The next 12 or so pages of the catalog feature their pleasure boats. Then on page 15, things turn to the important subject, bass boats.
The first boat in the lineup is the C5. Touted as the Combo-15, VIP credits this boat with being “Half Pro Fishing Boat and Half Family Runabout.” At 15-feet 2-inches, it’s a bit small for a family of four but I’ve seen a lot of weird things on the water over the years.
The boat was rated (BIA rating) for a 75-horse motor, had a beam of 65 inches, and weighed in at 675 pounds. It could handle up to 710 pounds of people and a maximum load of 1,095 pounds. Pretty impressive for a 15-foot boat, but that was before the U.S. Coast Guard got in the picture.
A view of the entire interior makes it difficult to see what exactly this boat offers. Personally, I don’t know how more than three people could honestly fit in this boat unless one person sat on the floor. Also take note of the front deck – or lack thereof. I’d really like to see the port interior side to see if there’s a rod locker or another seat.
Turning the page your greeted with two of VIP’s H-15 series boats, which stood for High Performance Series. The opening image is awesome until you really take a look at it. Nice pad field, two boats side-by-side, both anglers upfront, a Tackle Tamer box in the green boat. Both anglers have rods in their hands but wait, both trolling motors are in the stored position! Seriously!
The H-15 boat was a single console while the H-15DC was a dual console. The boats were both 15-feet 5-inches in length with 73-inch beams and rated for 90-horse motors. At least VIP recognized how small the boats were and made the drivers and passengers bench seat a fold-down with Astroturf on the back to extend the deck.
Continuing on with their High-Performance Series of bass boats, VIP shows off their H-17. The boat in the image has to be the H-17 Single Console, 17-feet 2-inches in length with a 74-inch beam. The boat also came in a dual console model (H-17DC) with the same specifications.
Both boats were rated for 125-horse motors, which is a bit less than their competitors’ models of the same length. Still, the boat in the image looks to be running well, motor at the right angle and some decent hull lift for a boat of this caliber.

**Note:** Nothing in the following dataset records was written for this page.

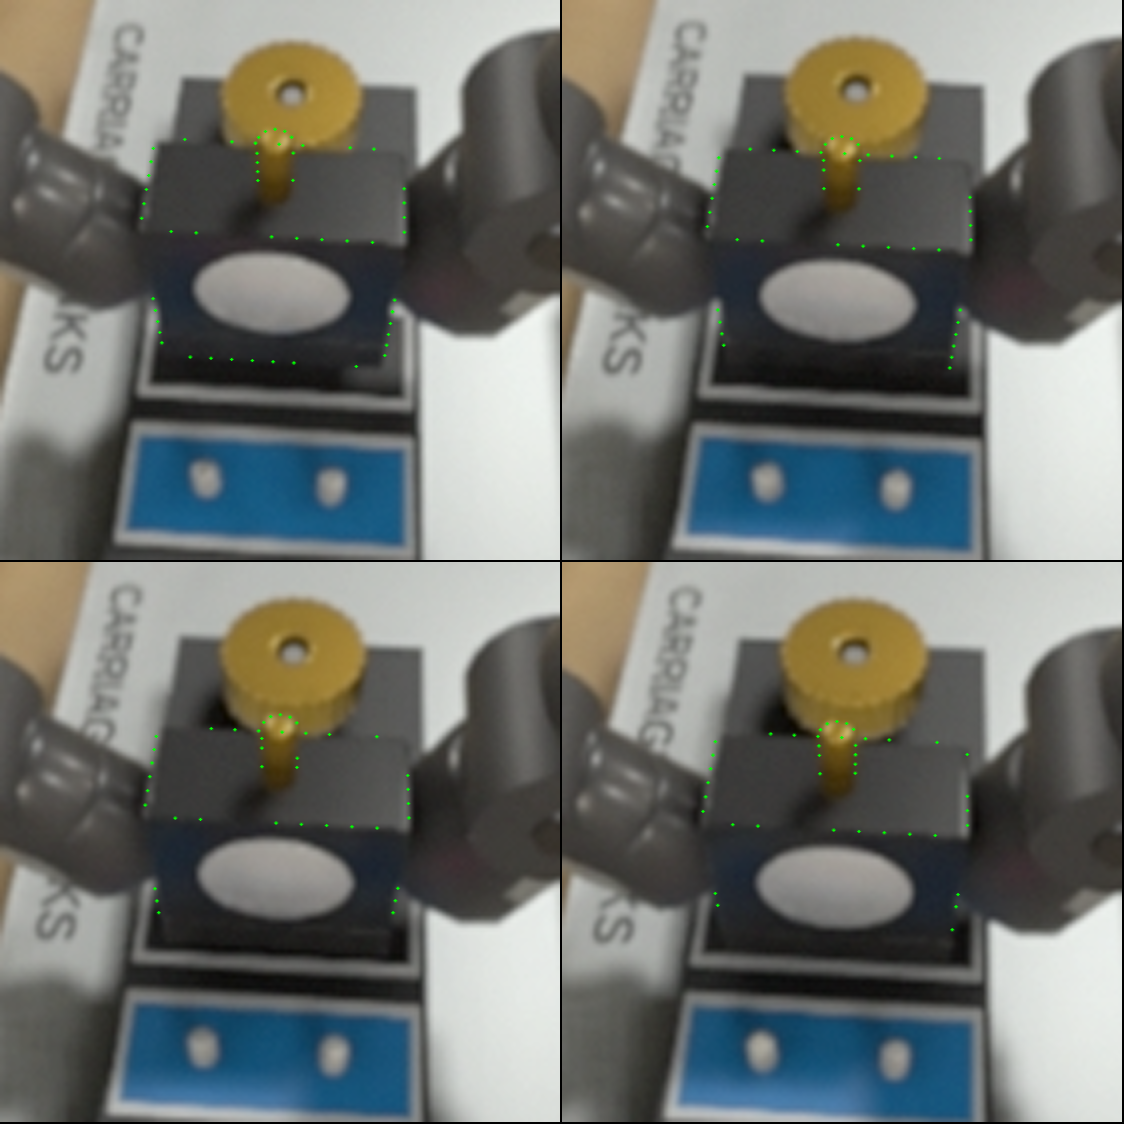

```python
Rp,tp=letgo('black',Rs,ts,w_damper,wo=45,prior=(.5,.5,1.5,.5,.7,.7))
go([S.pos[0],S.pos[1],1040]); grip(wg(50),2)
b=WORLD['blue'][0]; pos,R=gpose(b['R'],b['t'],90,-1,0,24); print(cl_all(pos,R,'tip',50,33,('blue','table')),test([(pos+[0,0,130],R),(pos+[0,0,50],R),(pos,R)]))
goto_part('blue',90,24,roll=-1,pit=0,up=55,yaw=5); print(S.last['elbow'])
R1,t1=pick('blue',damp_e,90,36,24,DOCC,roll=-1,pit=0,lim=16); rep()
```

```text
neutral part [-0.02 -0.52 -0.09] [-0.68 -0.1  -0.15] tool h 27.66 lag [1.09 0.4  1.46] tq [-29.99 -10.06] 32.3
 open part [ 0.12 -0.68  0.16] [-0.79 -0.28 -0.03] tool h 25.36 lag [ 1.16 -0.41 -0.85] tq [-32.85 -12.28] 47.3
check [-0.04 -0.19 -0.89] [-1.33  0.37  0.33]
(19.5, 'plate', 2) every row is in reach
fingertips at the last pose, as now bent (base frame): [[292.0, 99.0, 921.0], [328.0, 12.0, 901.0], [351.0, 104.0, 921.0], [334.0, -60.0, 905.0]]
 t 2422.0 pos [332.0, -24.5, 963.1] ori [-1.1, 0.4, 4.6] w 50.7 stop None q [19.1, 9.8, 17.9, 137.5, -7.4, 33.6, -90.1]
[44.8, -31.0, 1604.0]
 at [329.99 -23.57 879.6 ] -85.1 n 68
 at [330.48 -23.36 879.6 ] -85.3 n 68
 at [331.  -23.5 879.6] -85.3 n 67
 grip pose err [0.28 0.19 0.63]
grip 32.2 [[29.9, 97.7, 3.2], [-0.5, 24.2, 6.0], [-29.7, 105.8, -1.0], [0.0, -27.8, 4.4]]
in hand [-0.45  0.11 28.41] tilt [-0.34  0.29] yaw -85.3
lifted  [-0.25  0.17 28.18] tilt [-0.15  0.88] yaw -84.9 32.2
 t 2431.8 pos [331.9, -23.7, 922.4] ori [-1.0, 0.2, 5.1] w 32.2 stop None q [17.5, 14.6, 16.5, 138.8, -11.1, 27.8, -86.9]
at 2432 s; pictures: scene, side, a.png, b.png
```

The ad we featured in the last Old Bass Boats article was their H-17 Tournament. That boat came with an I/O and isn’t featured in this catalog, which leads me to believe this catalog might be older than that 1978 ad.
W-15_WWC and W-16-WWC
Here are a couple of cool little bass boats that scream the early 1970s. What I’m not sure about is their name, Wheel and Well. Both boats feature casting chairs for and aft, with console steering and storage under the seat. The lack of casting decks was still popular with a large population of the angling public, hence the proven old design of this style boat.
The difference between the two models was one was 15-feet 2-inches and the other 16-feet 3-inches. The 15-foot model had a beam of 65 inches and was rated for a 75-horse motor, while the 16-foot model had a beam of 66 inches and was rated for a 90-horse motor.
Closing out the catalog, VIP let the potential customer know that they made their own trailers to fit their boats, something few companies did back in the day. Then on the inside cover, VIP, using their acronym, spelled out what they felt about their boats and company.
Let’s move on to the next catalog.
Late 1970s or Early 1980s VIP Catalog
This catalog is much smaller than the catalog presented above but I think it’s safe to say that it is from a later year. I say that because there is one model in here that has had drastic changes made to it compared to the other version.
Of the seven boat models, I have to delineate that I believe, shown in the catalog, four are fishing/bass boats. We’ll concentrate on those here.
The fact that VIP is now offering a V-hull boat fits in with the time as all serious bass boat manufacturers are coming out with v-hulls during this period. VIP’s HPV-178 had a 17-foot 7-inch-long hull coupled with an 84-inch beam and was rated for a 150 horse motor.
But a deeper dive into the standard features provides a better look into what VIP was offering the angler. For example, all of their storage lids are made of aluminum. Not many boat companies were doing that at the time. It also had an adjustable driver’s seat and dual cable steering. Again, those features were not offered on many boats in the day.
At just over 1,000 pounds and with a 175 hung off the stern, this boat had the possibility of moving out. They also state that the boat had lightning-fast acceleration and didn’t “chime” walk under “normal operating conditions.”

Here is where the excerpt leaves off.